К вечеру дождь усилился и поглотил деревню окончательно. Капли дождя стучали по шиферу, били по окнам и падали в лужи так, что казалось, будто там кипяток. Во всей деревне фонарей давно не осталось, да и свет в домах зажигали теперь очень немногие. Поэтому хмурые солдаты в плащ-палатках ходили по улицам почти в полной темноте. Хлюпая по грязи, они стучали в каждую дверь и заспанные люди, ежась от холода и сырости, внимательно слушали их, а потом шли одеваться. Деревенская площадь уже была полна народа.
Лейтенант, истощённый на вид человек, сидел на краешке кровати в одной майке. Его знобило.
Рядом лежала хозяйка хаты, с которой лейтенант спал и у которой квартировал уже месяц, с того дня, как заняли деревню. Она откинула одеяло и нервно мяла наволочку подушки.
На стене напротив громко тикали часы.
-Куда я кинул свой китель? - спросил лейтенант.
-Висит в шкалу на вешалке. Я зашила рукав, он прохудился немного.
-Да, спасибо.
Лейтенант достал китель и начал одеваться, все также смотря в окно. Люди проходили мимо сплошным темным потоком.
-Я боюсь.
Он стоял над кроватью, весь худой, черный и сгорбленный.
-Кого? Людей?
Лейтенант покачал головой.
-Себя, что ли. Или, может, бога. Не знаю.
Хозяйка немного помолчала. Она всё также мяла подушку, которая лежала у нее под мышкой.
-Ты же сам так решил. Чего тебе сейчас бояться?
-Я не знаю. Конечно, я должен был сделать это. Мы ведь оккупация, и не в игрушки играем.
Хозяйка потупила взгляд.
-Да. Но, понимаешь... - продолжил лейтенант, - Нельзя же лишать жизни детей за мешок муки?
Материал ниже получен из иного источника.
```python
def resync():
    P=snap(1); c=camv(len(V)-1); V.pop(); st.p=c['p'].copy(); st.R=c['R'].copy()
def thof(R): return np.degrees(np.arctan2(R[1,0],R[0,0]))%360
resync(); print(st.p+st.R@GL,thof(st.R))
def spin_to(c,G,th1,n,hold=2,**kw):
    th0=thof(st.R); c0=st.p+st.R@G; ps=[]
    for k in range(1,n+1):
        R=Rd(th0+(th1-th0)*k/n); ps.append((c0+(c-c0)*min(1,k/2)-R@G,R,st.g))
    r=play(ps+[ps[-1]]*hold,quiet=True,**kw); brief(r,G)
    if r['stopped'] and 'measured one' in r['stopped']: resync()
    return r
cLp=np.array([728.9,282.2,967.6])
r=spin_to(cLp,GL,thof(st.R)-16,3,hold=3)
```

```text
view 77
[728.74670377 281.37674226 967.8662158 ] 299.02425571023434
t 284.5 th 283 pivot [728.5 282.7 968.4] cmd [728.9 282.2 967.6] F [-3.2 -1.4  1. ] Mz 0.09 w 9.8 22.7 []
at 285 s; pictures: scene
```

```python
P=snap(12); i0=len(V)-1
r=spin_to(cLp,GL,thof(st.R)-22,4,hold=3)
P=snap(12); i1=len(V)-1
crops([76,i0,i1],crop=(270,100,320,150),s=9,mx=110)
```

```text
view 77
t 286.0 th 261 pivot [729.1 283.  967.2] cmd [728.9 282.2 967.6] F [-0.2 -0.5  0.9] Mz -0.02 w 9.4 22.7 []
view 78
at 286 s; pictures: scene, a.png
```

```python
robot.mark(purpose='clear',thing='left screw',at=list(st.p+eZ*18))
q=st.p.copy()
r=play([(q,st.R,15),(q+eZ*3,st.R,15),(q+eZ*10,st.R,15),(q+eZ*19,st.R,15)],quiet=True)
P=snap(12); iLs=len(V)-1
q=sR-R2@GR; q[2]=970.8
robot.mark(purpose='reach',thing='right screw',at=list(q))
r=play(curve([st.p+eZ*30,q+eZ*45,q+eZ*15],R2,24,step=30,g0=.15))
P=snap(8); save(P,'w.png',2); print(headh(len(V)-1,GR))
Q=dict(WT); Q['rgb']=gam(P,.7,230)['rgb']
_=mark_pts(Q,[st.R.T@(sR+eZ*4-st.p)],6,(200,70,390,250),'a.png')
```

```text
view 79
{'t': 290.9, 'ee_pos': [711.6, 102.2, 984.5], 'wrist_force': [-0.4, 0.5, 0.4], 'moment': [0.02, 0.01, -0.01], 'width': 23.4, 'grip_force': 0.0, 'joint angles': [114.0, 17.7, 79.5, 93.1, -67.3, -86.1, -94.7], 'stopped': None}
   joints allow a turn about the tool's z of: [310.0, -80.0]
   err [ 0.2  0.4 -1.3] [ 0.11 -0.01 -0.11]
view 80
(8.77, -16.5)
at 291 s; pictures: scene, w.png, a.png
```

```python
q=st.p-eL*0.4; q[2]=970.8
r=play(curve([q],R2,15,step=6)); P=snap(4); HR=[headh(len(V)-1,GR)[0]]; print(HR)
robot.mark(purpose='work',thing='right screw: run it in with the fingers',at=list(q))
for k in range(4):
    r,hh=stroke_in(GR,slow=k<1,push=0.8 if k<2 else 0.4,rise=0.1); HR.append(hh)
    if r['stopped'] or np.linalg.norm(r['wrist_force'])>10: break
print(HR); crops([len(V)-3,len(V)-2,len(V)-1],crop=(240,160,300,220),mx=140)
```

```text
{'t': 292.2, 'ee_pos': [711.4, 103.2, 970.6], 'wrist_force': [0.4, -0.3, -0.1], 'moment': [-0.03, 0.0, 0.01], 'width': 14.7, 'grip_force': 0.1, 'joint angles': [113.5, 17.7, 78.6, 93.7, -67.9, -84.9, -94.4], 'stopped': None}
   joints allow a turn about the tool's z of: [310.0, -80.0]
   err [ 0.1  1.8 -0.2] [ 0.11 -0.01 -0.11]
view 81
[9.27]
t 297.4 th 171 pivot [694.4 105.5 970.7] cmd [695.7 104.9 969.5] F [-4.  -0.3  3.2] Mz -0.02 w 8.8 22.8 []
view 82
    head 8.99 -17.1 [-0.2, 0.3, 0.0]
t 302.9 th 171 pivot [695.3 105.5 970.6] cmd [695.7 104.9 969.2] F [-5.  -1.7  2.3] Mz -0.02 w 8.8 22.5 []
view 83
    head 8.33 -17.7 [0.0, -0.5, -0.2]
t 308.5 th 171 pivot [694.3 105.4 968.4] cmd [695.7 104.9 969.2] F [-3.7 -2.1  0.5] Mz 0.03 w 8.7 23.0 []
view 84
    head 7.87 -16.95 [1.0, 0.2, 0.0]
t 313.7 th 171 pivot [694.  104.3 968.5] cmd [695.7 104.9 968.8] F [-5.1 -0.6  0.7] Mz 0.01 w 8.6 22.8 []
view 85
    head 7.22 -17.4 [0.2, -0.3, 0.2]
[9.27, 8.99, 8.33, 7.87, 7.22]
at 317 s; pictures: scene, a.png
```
Часы тикали все так же громко, вторя дождю за окном. Тик-тук-тик.
-Я вот смотрю в окно, смотрю на людей, солдат своих и боюсь, что что-то не то делаю. Что-то... страшное. Понимаешь?
Хозяйка молчала.
-Что ты думаешь, скажи?
-И правда нельзя, вот что я думаю, - сказала она, - Я знаю этих детишек.
Она пробурчала это себе под нос, потупив глаза и сминая наволочку перед собой. -Чтобы ты делал, если бы твоей маме нечего было жрать?
-Это совсем другое.
Тук-тик-тук.
-Совсем другое, - повторил лейтенант и посмотрел в окно, - Я бы тоже воровал, если бы нечего было есть моей матери. Но что ты бы делала, если должна была охранять склад с мукой? Я знаю, что делаю то, что должен. И меня просто это пугает. Что все мы делаем, что должны.
Хозяйка не слушала, что он говорит. И когда лейтенант замолчал, она также тихо буркнула:
-Сапоги в прихожей. Они промокают.
Она была единственным человеком во всей деревне, которая осталась дома.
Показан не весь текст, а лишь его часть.